Fourth, the type of transformation.
Transformers have a lot of types based on their usage. There are step-up and step-down transformers regarding the voltage applied to the primary winding and that received at the secondary. So, some people faces a problem and amplifies it while giving little flow of current or Ampere to the solution. Like a step up transformer, it amplifies the voltage but gives little current to flow. They are useful for long distance transmission But you need to step-down the voltage and give more Ampere or current to actions when you reach the destination. Others tend to decrease the potential of the problem and focus on supplying more current or Ampere to the solution. They behave like a step-down transformers.
Some transformers are only for measuring. They take either a current or voltage sample to indicate how things are running.

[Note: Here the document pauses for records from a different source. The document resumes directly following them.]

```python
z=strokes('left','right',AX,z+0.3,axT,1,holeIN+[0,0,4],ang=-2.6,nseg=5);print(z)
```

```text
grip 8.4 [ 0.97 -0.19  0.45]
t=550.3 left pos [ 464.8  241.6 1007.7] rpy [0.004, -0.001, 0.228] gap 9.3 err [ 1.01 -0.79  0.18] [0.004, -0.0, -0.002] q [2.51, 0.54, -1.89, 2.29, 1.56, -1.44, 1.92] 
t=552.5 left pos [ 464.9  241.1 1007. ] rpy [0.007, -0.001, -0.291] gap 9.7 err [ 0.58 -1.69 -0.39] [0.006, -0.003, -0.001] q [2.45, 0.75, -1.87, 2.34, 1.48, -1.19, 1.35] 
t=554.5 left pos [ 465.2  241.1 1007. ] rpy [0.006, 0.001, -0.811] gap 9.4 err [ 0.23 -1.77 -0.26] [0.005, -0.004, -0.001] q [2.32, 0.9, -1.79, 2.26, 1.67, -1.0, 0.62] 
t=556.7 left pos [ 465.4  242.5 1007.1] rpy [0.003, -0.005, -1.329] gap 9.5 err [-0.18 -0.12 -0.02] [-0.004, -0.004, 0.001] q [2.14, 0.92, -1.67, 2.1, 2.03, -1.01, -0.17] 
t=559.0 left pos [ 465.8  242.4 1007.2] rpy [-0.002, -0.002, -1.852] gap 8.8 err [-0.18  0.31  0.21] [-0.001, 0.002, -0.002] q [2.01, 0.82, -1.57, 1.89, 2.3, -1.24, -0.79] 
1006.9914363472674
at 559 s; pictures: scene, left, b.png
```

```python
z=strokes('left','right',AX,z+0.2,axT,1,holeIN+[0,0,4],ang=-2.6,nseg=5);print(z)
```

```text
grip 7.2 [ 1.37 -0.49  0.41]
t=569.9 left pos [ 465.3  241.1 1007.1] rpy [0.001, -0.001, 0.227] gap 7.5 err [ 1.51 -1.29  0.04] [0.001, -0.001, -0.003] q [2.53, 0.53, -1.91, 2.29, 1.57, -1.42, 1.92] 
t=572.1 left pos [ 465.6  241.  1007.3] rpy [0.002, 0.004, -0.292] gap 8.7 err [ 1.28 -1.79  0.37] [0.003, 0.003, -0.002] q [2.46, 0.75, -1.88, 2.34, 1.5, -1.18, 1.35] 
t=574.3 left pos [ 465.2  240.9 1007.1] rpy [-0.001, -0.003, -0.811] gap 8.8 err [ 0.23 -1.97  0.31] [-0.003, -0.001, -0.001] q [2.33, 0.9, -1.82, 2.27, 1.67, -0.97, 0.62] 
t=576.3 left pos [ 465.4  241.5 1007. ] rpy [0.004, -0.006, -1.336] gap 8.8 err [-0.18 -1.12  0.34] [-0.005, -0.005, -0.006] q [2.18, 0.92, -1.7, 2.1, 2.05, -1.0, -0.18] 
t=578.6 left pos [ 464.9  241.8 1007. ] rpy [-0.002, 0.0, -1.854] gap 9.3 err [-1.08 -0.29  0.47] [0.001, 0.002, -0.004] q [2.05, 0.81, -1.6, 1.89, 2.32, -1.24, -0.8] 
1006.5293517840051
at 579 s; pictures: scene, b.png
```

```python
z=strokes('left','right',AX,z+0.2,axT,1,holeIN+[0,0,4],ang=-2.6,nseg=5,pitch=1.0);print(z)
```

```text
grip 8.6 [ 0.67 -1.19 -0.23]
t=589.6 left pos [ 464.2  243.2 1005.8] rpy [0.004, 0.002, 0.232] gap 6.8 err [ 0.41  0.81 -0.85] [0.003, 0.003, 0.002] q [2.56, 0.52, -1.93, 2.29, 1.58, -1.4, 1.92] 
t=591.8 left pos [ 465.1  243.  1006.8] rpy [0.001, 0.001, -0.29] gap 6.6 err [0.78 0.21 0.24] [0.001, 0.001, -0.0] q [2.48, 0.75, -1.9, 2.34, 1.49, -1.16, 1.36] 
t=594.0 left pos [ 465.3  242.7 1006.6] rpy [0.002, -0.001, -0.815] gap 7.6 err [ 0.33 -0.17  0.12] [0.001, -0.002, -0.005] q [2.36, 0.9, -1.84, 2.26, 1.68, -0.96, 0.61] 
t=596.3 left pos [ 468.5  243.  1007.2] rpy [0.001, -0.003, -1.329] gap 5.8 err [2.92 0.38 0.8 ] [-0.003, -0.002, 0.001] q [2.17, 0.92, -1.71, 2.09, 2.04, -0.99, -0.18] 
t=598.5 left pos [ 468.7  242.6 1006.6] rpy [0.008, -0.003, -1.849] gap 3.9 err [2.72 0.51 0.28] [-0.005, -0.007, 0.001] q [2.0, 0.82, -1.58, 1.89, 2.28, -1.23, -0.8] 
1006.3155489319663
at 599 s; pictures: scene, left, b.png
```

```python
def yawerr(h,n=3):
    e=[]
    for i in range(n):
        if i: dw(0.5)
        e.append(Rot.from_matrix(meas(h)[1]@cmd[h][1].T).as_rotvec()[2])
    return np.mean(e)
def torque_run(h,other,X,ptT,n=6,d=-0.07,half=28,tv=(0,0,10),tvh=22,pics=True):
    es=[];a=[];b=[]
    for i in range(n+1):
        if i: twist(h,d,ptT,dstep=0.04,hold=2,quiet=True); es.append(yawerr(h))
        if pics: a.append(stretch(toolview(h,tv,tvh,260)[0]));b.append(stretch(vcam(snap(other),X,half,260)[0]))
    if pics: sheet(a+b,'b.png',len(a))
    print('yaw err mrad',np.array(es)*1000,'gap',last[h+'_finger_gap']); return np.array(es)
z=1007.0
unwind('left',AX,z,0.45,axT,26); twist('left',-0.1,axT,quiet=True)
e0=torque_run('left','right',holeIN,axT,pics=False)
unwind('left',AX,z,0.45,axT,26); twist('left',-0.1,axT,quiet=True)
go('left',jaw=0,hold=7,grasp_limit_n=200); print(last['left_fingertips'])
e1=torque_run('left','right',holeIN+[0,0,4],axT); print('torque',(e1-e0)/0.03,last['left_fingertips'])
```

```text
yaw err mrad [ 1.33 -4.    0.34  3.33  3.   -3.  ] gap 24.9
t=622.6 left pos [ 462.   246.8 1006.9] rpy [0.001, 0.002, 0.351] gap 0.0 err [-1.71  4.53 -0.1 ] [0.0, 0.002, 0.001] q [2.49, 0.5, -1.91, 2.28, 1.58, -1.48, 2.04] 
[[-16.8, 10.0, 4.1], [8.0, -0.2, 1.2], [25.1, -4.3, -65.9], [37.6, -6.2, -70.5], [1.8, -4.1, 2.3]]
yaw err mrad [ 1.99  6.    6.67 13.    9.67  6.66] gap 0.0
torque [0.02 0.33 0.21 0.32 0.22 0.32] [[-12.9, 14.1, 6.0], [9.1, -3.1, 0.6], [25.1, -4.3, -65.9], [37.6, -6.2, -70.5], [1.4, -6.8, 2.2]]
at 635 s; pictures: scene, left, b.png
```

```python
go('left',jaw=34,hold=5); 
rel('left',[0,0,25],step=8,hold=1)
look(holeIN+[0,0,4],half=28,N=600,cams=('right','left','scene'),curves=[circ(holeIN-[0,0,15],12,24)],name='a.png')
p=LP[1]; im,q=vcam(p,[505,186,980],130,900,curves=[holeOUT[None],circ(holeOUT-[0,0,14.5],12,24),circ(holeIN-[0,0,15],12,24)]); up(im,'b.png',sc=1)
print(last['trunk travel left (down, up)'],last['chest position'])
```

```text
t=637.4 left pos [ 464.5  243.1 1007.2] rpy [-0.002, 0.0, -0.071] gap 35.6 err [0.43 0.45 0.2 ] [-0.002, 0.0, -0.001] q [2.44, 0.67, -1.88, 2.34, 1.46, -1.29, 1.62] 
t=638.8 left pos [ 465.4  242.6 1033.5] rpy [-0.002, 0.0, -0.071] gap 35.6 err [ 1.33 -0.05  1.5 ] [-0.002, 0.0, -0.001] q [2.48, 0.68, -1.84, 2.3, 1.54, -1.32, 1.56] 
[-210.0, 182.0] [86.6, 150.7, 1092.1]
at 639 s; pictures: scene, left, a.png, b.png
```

Although they don’t consume power but they make needful actions. They are crucial for protection and calculations. Many people and tools in our life are like this. You don’t see a huge influence of their existence in our everyday life. However, their absence risks our existence.
Fifth, transformer loading.
Think a transformer you got to supply you with 100KVA. It is not supposed to be working continuously at the rated 100KVA. This weakens it’s ability to withstand overloading. I will leave you a link to Schneider answer for a question “What is the permissible overload percent for oil-immersed transformers?” The answer includes a table which doesn’t even show the 100% loading. It shows a maximum of 90% continuous loading. In this case, you can allow the transformer to be loaded to maximum of 110% for 60min.
The cUsually transformers act as an intermediate person. They transfer the power to a usable form to serve a function that we need. The transformer itself is not the end target or the end product that we want. However they are a bottle neck for any working place. Losing a transformer or taking it out for repair means a total loss of production. Even scheduled maintenance activities other than cleaning and oil sampling take a considerable production stoppage time.
That’s why in Schneider’s answer they speak of a normal situation of loading the transformer continuously for 50%. Then guess what, you can allow it to be overloaded for 150% for a max of 15min??¡¡ Usually it is better to have this overload margin in a transformer so the loads it supplies can overcome the peak that occured in one machine or till this faulty load is stopped. That’s better than losing the complete power supply to the building or the production facility. Then, trying to retrieve the normal operation. Condition is worse with a dry type transformer I.e. not enclosed in oil tank to cool it’s copper windings, you will find the link also at the end.
So, how this is related to life loads?
Now, for humans and machinery tools, near 100% continuous loading Now, for humans and machinery, near 100% continuous loading has its risks. Because, any overloading due to environmental business or life conditions is risky. It might end up in a breakage, outage, failure or complete loss. Utilize the capacity you have moderately, leave a margin to withstand unavoidable overloads from life or work . Stay safe.
Schneider links
- What is the permissible overload percent for oil-immersed transformers?
- What is the permissible overload percent for dry type transformers?
- Noe: Loading Schneider website for first time will take you to home page, so load the link again.
In Conclusion,
We tend to design machinery and understand the natural phenomena based on the understandings and believes we have. That’s why it is easy to correlate our observation on the machinery to ourselves and even to the other machinery and tools we use. This applies also for the soft and digital tools we have. So, as you use the transformer to transform electrical power to useful levels of volt and current, do this with your innate physical and mental power. Avoid continuous loading to leave a margin for the unavoidable overloads. Craft your life and career with the same care given to the transformers design. Stay safe.